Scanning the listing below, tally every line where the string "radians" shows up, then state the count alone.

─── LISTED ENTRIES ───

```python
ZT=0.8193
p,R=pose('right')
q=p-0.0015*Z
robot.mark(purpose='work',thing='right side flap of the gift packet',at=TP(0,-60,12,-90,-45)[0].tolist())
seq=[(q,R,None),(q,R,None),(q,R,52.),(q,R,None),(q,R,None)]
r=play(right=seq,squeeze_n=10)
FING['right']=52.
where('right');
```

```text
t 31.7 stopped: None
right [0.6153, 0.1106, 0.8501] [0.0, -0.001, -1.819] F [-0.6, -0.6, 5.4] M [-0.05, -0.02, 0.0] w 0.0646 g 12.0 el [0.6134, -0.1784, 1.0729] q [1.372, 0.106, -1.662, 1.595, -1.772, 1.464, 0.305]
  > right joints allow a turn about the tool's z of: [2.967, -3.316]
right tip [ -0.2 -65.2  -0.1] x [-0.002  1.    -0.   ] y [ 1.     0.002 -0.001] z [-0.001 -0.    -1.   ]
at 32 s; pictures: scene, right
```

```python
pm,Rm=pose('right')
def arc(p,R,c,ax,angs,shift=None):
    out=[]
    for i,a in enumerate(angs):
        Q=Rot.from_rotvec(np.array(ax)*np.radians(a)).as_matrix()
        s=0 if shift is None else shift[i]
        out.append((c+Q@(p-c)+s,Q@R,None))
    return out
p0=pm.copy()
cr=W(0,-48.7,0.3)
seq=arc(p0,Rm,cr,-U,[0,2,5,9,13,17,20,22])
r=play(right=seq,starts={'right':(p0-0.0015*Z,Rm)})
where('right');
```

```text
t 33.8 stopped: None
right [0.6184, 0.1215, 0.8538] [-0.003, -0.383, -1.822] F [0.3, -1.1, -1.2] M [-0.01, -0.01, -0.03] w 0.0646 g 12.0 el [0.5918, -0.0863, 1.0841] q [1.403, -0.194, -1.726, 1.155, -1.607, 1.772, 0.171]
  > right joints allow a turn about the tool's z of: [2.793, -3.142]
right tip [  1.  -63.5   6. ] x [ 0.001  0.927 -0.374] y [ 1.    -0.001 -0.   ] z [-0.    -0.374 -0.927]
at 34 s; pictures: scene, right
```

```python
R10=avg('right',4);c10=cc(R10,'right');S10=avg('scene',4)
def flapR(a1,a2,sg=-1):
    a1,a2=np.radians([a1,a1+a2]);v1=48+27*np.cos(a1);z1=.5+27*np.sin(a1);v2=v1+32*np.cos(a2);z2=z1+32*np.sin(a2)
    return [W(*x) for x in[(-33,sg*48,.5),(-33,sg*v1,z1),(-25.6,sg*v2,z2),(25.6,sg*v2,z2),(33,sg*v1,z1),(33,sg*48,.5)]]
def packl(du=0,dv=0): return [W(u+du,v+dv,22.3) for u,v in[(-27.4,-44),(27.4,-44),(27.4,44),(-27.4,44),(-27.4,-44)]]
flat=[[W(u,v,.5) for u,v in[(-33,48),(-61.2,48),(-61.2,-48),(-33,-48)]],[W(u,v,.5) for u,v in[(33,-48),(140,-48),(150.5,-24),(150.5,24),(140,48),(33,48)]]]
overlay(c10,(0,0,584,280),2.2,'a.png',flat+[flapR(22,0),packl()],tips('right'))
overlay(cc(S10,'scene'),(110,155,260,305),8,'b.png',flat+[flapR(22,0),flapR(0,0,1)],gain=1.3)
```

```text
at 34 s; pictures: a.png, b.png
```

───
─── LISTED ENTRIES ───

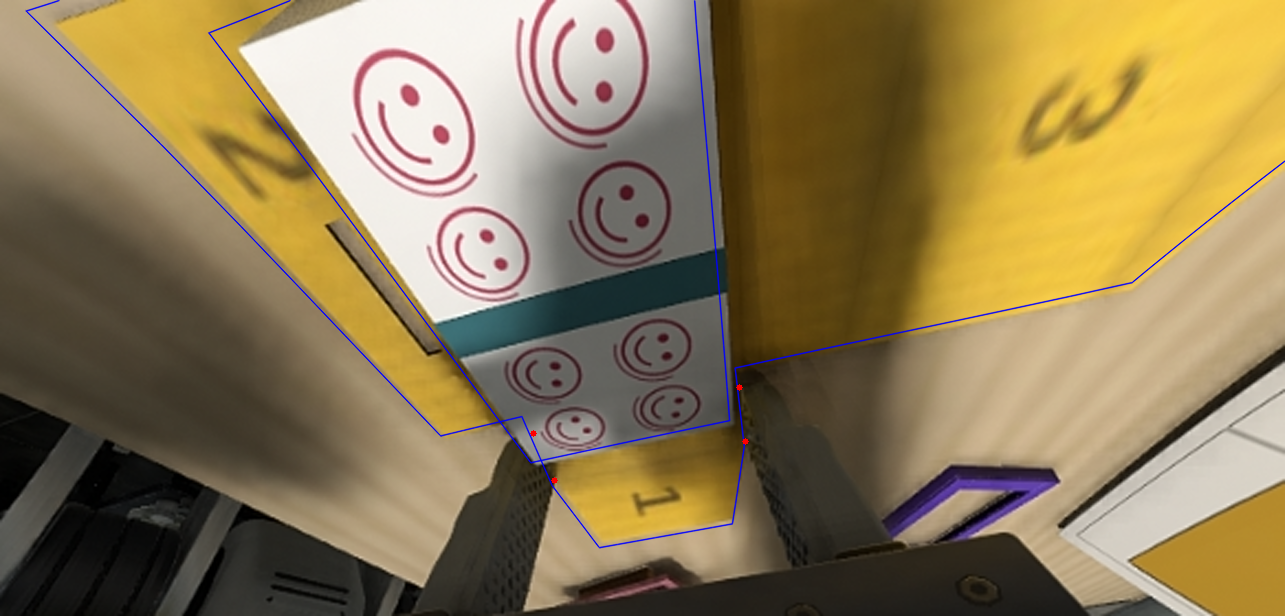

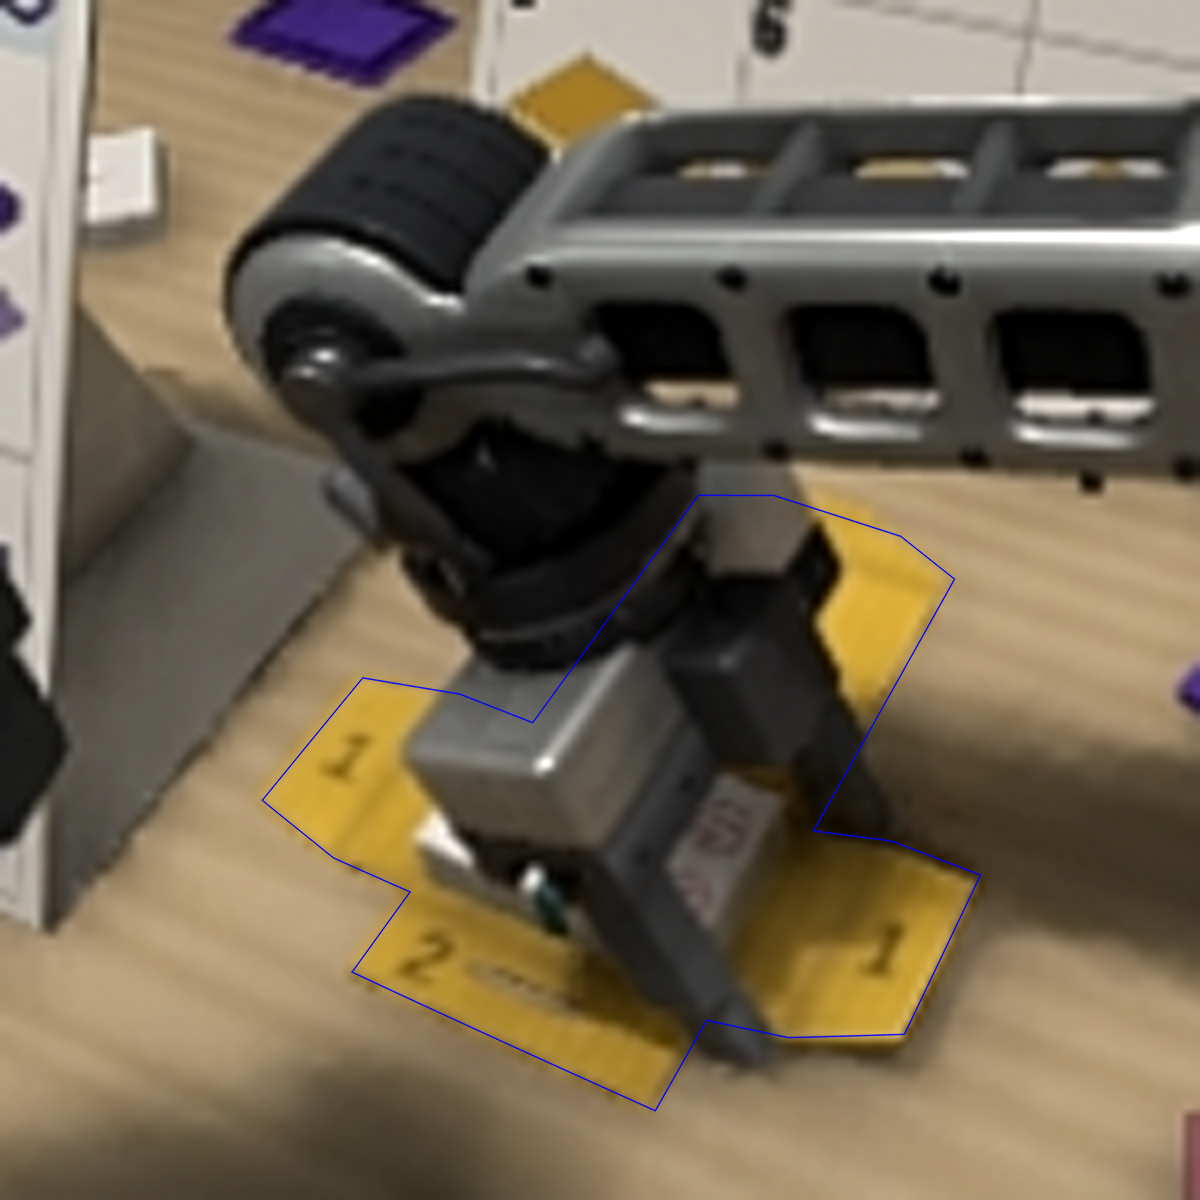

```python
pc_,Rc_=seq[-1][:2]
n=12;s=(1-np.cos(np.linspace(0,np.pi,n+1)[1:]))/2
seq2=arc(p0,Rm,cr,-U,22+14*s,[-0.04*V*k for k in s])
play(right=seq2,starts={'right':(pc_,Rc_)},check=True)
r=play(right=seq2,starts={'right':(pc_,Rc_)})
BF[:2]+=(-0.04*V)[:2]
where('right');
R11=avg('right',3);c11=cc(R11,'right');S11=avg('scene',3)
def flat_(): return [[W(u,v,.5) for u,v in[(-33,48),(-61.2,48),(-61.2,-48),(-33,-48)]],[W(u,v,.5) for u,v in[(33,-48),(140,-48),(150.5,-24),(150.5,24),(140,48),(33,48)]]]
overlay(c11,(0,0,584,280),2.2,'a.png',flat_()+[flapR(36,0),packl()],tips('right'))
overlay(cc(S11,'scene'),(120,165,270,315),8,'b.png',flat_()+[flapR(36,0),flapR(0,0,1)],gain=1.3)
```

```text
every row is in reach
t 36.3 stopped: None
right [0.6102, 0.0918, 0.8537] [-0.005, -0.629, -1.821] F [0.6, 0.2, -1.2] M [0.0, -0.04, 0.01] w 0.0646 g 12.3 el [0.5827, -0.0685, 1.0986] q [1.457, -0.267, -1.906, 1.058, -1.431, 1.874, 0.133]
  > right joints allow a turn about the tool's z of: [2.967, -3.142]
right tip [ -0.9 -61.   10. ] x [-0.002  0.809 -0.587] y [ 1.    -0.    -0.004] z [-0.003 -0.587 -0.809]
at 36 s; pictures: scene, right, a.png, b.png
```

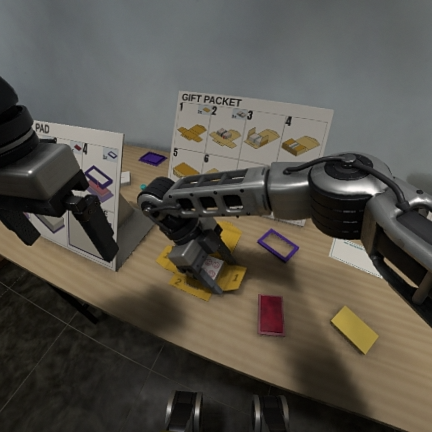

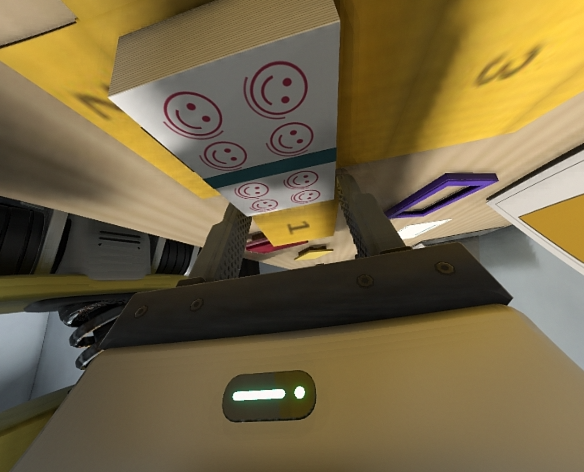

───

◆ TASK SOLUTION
2